It turns out that they do, but it is very unusual. 1 Maccabees has the term 12 times, all of them denoting the city of Rome, while 2 and 3 Maccabees include the word as denoting “strength,” as does Proverbs 6:8.

Here is Proverbs 6:6-8 according to the LXX (the MT is missing most of v.8):

6 Go to the ant, O sluggard; and see, and emulate his ways, and become wiser than he.

7 For whereas he has no husbandry, nor any one to compel him, and is under no master,

8 he prepares food for himself in the summer, and lays by abundant store in harvest. Or go to the bee, and learn how diligent she is, and how earnestly she is engaged in her work; whose labours kings and private men use for health, and she is desired and respected by all:

though weak in body (τῇ ρώμῃ ἀσθενής),

she is advanced by honouring wisdom (τὴν σοφίαν τιμήσασα).

The juxtaposition of weakness (or sickness) of the “(strength of the) body” (ρώμῃ), is a key Pauline idea, as we will see, as well as the preeminence of wisdom over physical strength.

2 Maccabees 3:26 has ρώμῃ, and below is the fuller context of the passage (3:7-30):

7 Now when Apollonius came to the king, and had shewed him of the money whereof he was told, the king chose out Heliodorus his treasurer, and sent him with a commandment to bring him the foresaid money.

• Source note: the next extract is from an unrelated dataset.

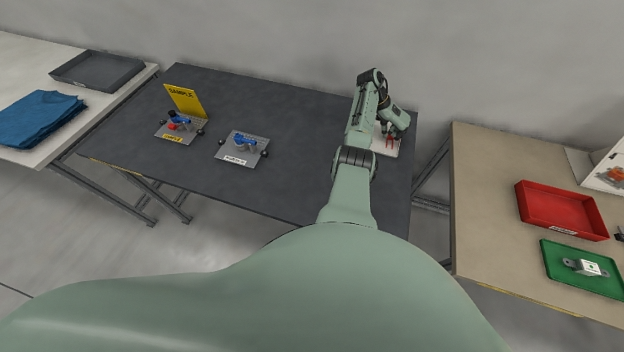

8 So forthwith Heliodorus took his journey; under a colour of visiting the cities of Celosyria and Phenice, but indeed to fulfil the king’s purpose.

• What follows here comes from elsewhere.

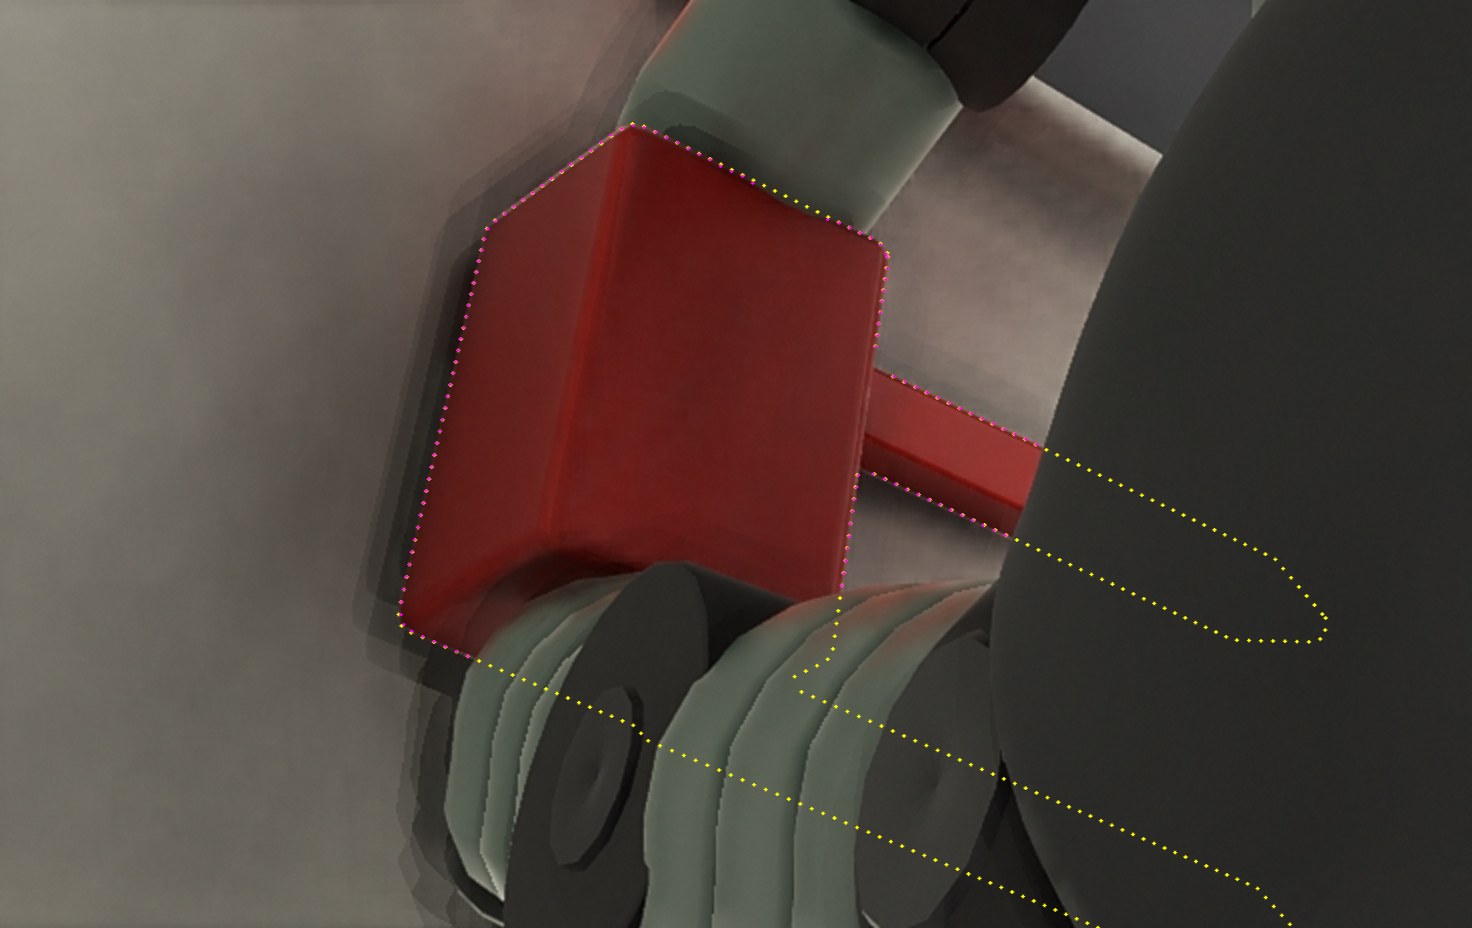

9 And when he was come to Jerusalem, and had been courteously received of the high priest of the city, he told him what intelligence was given of the money, and declared wherefore he came, and asked if these things were so indeed.

10 Then the high priest told him that there was such money laid up for the relief of widows and fatherless children:

11 And that some of it belonged to Hircanus son of Tobias, a man of great dignity, and not as that wicked Simon had misinformed: the sum whereof in all was four hundred talents of silver, and two hundred of gold:

12 And that it was altogether impossible that such wrongs should be done unto them, that had committed it to the holiness of the place, and to the majesty and inviolable sanctity of the temple, honoured over all the world.

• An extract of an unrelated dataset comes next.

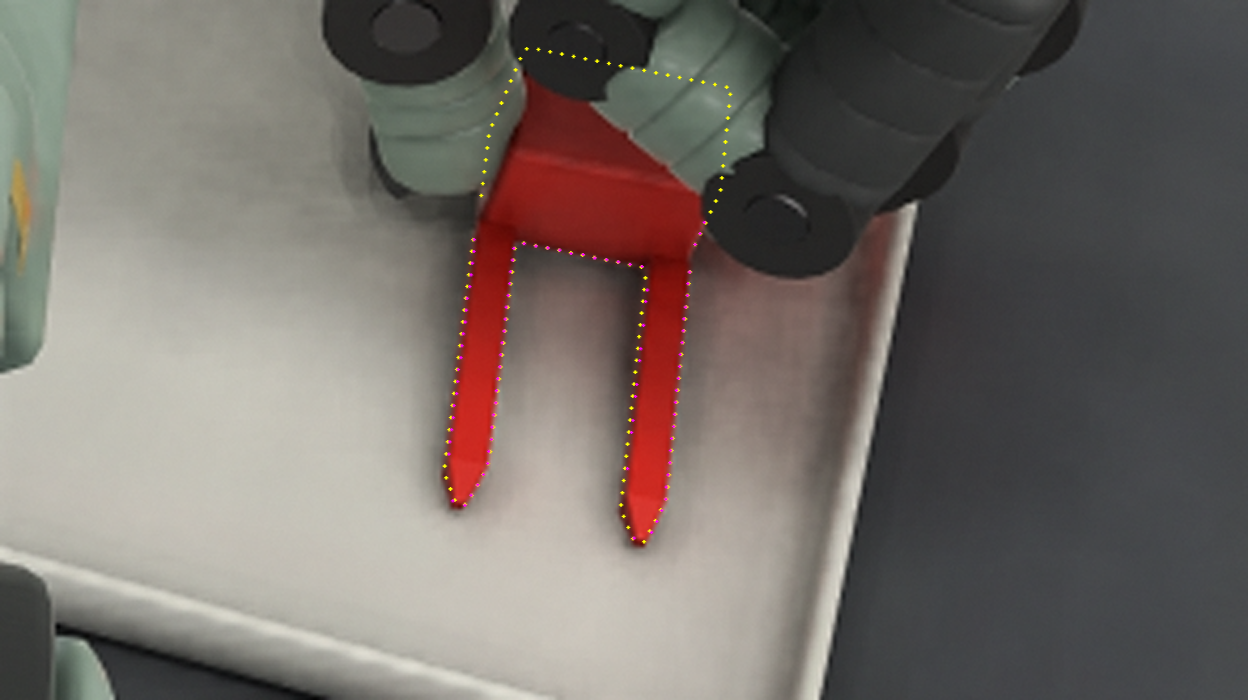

13 But Heliodorus, because of the king’s commandment given him, said, That in any wise it must be brought into the king’s treasury.

14 So at the day which he appointed he entered in to order this matter: wherefore there was no small agony throughout the whole city.

15 But the priests, prostrating themselves before the altar in their priests’ vestments, called unto heaven upon him that made a law concerning things given to he kept, that they should safely be preserved for such as had committed them to be kept.

16 Then whoso had looked the high priest in the face, it would have wounded his heart: for his countenance and the changing of his colour declared the inward agony of his mind.

17 For the man was so compassed with fear and horror of the body, that it was manifest to them that looked upon him, what sorrow he had now in his heart.

18 Others ran flocking out of their houses to the general supplication, because the place was like to come into contempt.

19 And the women, girt with sackcloth under their breasts, abounded in the streets, and the virgins that were kept in ran, some to the gates, and some to the walls, and others looked out of the windows.

20 And all, holding their hands toward heaven, made supplication.

21 Then it would have pitied a man to see the falling down of the multitude of all sorts, and the fear of the high priest being in such an agony.

 22 They then called upon the Almighty Lord to keep the things committed of trust safe and sure for those that had committed them.

23 Nevertheless Heliodorus executed that which was decreed.

24 Now as he was there present himself with his guard about the treasury, the Lord of spirits, and the Prince of all power, caused a great apparition, so that all that presumed to come in with him were astonished at the power of God (τοῦ Θεοῦ δύναμιν), and fainted, and were sore afraid.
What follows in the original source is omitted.